Under-funded, under-programmed, under-trained, poorly-equipped and overwhelmed by partisan and special-interest challenges, the industrial relations management personnel in the country are professionally pushed into a corner, with some unionists having party and interest-group connections and flexing muscle, shouting from the rooftop, and in some cases assaulting management personnel. Morale is low, tension is high, and productivity is flat. As though this dismal scenario were not enough, some politicians and operatives, including some legislators, verbally, physically and symbolically take law in their own hands and indulge in savaging field-level public personnel from time to time. The wrongdoers at times do not even get a slap on their wrist
The personnel operate in an over-politicised, overcharged, partisanised and unprofessional milieu, with some politicians and pressure groups using their clout, some employees in management being bought, co-opted, intimidated and silenced, and other personnel feeling pitted against a mighty, visible and vocal group, and long-observed industrial relations practices being thrown into a tailspin.
The stark facts are that industrial relations in Bangladesh operates in the shadow of party and interest-group politics, no major decision can be taken without reaching political understanding in advance, the process is not independent and professional, it is an extension of party politics, and the union representatives having strong party connections are nearly all party operatives in one way or the other.
Employer representatives — many of them in all the sectors and sub-sectors and in the country as a whole — can be, and often are, haughty, distant and contemptuous and tend to be noisy and uncooperative The class tension, social distinction and power distance between employers and employees at the negotiation process are often palpable.
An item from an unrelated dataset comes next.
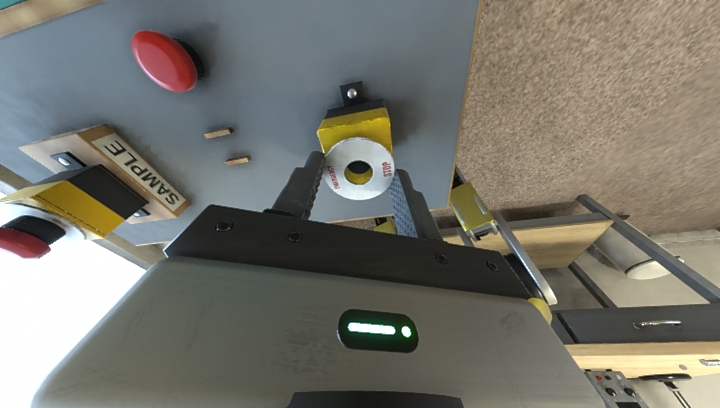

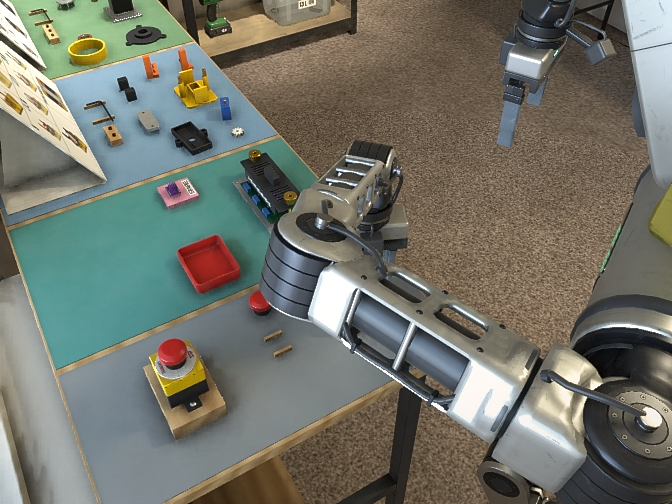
The distance, real as well as perceived, between the two groups is considerable and an us-them divide and a zero-sum game are at play in one way or the other. Bullying and terrorising are not uncommon, and threat, intimidation, abuse and outburst loom large. There are exceptions. Even so, it is time for responsible and people-friendly unions and responsive management to put their act together.
Dr Jamal Khan was professor of public sector management at the University of the West Indies.